5. Comment on doit gouverner les villes ou Principautez lesquelles premier qu'elles fussent gaignées estoyent a elles Chap. 5.

1 : Quand ces païs qui s'acquierent, comme i'ay dict sont accoustumez de vivre de leur lois en liberte, il y a trois manieres de les tenir.

2 : Le premier est de les destruire. L'autre d'y aller demourer en personne. Le tiers est de les laisser vivre a leur mode, retenant dessus une pension, apres y avoir establi un gouvernement de peu de gens qui les garde en amitie,

3 : pource que estans ce peu de gens eslevez en cet estat par le prince, ilz sçavent bien qu'ilz ne peuvent durer sans sa puissance et son amitie, et qu'ilz doivent faire tout leur possible pour le maintenir.

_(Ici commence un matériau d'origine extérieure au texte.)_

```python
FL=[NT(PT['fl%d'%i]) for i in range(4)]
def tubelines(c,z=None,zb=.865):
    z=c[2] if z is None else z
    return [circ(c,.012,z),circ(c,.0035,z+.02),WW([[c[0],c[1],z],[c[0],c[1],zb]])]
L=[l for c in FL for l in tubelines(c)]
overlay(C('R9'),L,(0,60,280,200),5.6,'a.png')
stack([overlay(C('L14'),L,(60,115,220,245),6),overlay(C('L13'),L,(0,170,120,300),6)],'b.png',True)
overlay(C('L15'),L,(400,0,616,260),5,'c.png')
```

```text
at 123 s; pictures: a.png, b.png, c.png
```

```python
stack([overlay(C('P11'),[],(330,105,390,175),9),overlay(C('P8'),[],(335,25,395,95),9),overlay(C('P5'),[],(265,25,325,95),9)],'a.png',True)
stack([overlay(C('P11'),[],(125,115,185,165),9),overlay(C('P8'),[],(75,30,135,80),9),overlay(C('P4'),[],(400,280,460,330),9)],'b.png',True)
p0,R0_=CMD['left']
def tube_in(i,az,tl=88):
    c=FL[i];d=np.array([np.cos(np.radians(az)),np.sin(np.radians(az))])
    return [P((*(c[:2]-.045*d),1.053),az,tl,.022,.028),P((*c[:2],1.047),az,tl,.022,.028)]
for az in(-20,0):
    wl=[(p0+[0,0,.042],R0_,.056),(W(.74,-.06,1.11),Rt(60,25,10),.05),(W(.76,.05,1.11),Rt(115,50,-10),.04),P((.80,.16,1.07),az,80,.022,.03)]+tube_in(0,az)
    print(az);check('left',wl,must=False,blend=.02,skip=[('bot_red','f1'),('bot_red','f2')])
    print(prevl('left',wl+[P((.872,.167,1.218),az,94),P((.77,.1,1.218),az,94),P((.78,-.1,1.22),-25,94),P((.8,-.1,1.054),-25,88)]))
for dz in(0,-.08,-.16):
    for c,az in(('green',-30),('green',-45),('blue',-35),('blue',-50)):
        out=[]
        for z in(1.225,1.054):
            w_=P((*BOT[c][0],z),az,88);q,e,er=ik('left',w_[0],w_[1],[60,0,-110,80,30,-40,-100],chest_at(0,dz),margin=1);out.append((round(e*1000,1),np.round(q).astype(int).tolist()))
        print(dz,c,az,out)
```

Et certes si on veut garder, une ville accoustumee de vivre en liberte, on la tient beaucoup mieulx par le moyen des citoyens mesmes qu'autrement.

4 : Nous avons pour exemple les Lacedemoniens et les Rommains. Les Lacedemoniens ont tenu ceux d'Athenes et de Thebes y commectans peu de gens a les gouverner, et toutesfois ilz les ont perduz.

5 : Les Rommains pour garder Capue, Cartage, et Numance les ont rasees et ne les ont pas perdues. Ilz voulurent tenir la Grece quasi comme faisoyent les Lacedemoniens la remectant en liberte et luy laissant ses loix, mais il ne leur revint point a bonne fin, en sorte qu'ilz furent contrainctz de ruiner plusieurs villes de ceste province pour la tenir :

6 : car pour certain il n'y a point de plus seure maniere pour iouir des villes que les raser. Mais qui devient Seigneur d'une ville acoustumee d'estre a soy, et ne la destruict point qu'il sattende d'estre destruict par elle, pource quelle ha tousiours pour refuge en ses rebellions le nom de la liberte et ses vieilles coustumes, lesquelles ny par la longueur du temps, ny pour aucun bienfaict ne s'oublieront iamais,

7 : ny pour chose qu'on y face ou qu'on y pourvoye (si ce n'est qu'on chasse et dissipe les habitans) ceste liberte ni ses privileges ne se peuvent effacer. Comme il advint a Pise apres tant d'annees quelle fut mise en servitute des Florentins.

8 : Mais quand les villes ou nations sont acoustumees a vivre soubz un prince et que sa race est faillie, puis qu'elles sont en partie ia stillees d'obeïr, d'autre coste n'ayant point de viel Seigneur, d'en choisir un nouveau de leur corps, elles ne s'accorderoyent iamais, de vivre en liberte elles ne sçauroient, tellement qu'elles ne s'avancent pas si tost de prendre les armes. Par ainsi le prince les peut vaincre plus aisement et s'en asseurer mieux.

9 : Mais les communautez des gouvernements vivent plus longuement, hayssent et desirent la vengeance plus asprement. Car la memoire de ceste ancienne liberte ne les laisse, ny peut laisser a repos, si bien que le plus seur moyen est de les ruiner, ou d'y demourer.